Política

Moraes afirma que houve múltiplos acessos ilícitos a sistemas da Receita Federal

Giovanna Gonçalves - Estágio DM

Publicado em 17 de fevereiro de 2026 às 14:41 | Atualizado há 4 meses

STF investiga vazamento de informações sigilosas após acessos ilegais na Receita | Foto: Reprodução
STF investiga vazamento de informações sigilosas após acessos ilegais na Receita | Foto: Reprodução

(Laura Scofield e José Marques/Folhapress)

O ministro Alexandre de Moraes afirmou, em nota divulgada nesta terça-feira (17), que investigações iniciais da Receita Federal identificaram “diversos e múltiplos acessos ilícitos” ao sistema do órgão, seguidos de “posterior vazamento de informações sigilosas”.

Moraes é relator do inquérito das fake news, por meio do qual determinou a apuração de um “possível vazamento indevido de dados sigilosos” de ministros do STF, do procurador-geral da República, Paulo Gonet, e de seus familiares.

“As investigações iniciais demonstraram, conforme relatório enviado pela Receita Federal ao STF, a existência de ‘bloco de acessos cuja análise, pelas áreas responsáveis, não identificou justificativa funcional’”, afirmou o ministro em nota.
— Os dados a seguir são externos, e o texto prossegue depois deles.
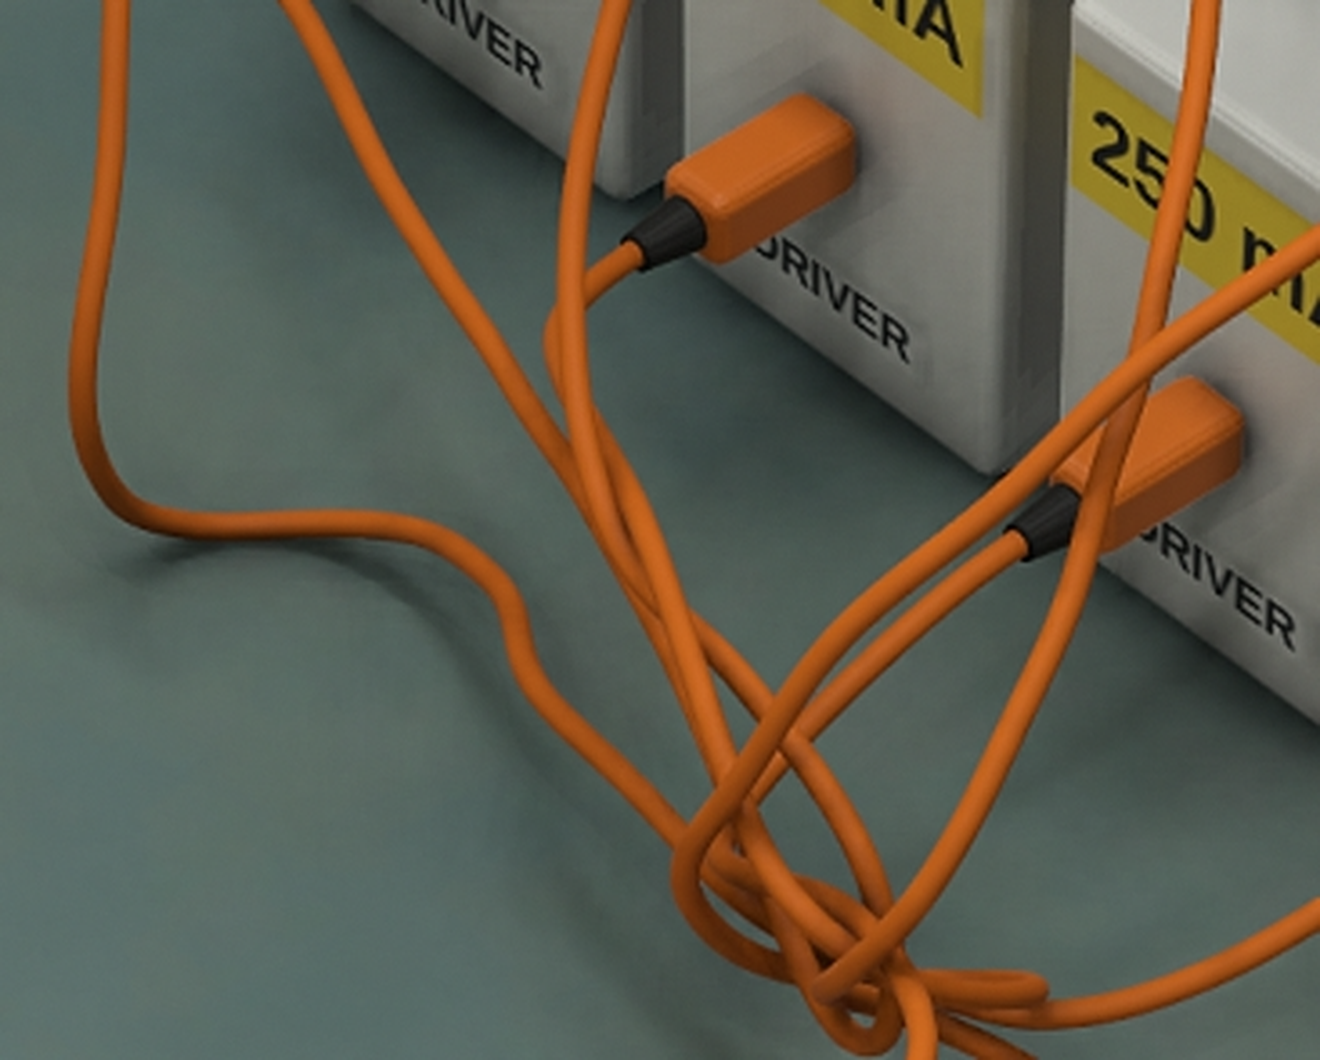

De acordo com a Procuradoria-Geral da República (PGR), “a exploração fragmentada e seletiva de informações sigilosas de autoridades públicas” estaria sendo “instrumentalizada para produzir suspeitas artificiais, de difícil dissipação”. A PGR foi autora da representação que deu origem à apuração.

A investigação levou a Polícia Federal a cumprir, nesta terça-feira, quatro mandados de busca e apreensão nos estados de São Paulo, Rio de Janeiro e Bahia.

Medidas cautelares como busca e apreensão domiciliar, quebra dos sigilos bancário, fiscal e telemático, recolhimento domiciliar no período noturno e afastamento imediato do exercício da função pública foram aplicadas aos servidores Luiz Antônio Martins Nunes, Luciano Pery Santos Nascimento, Ruth Machado dos Santos e Ricardo Mansano de Moraes.

Os investigados prestarão depoimento à Polícia Federal, que dará prosseguimento às investigações. A Folha não localizou as defesas dos servidores.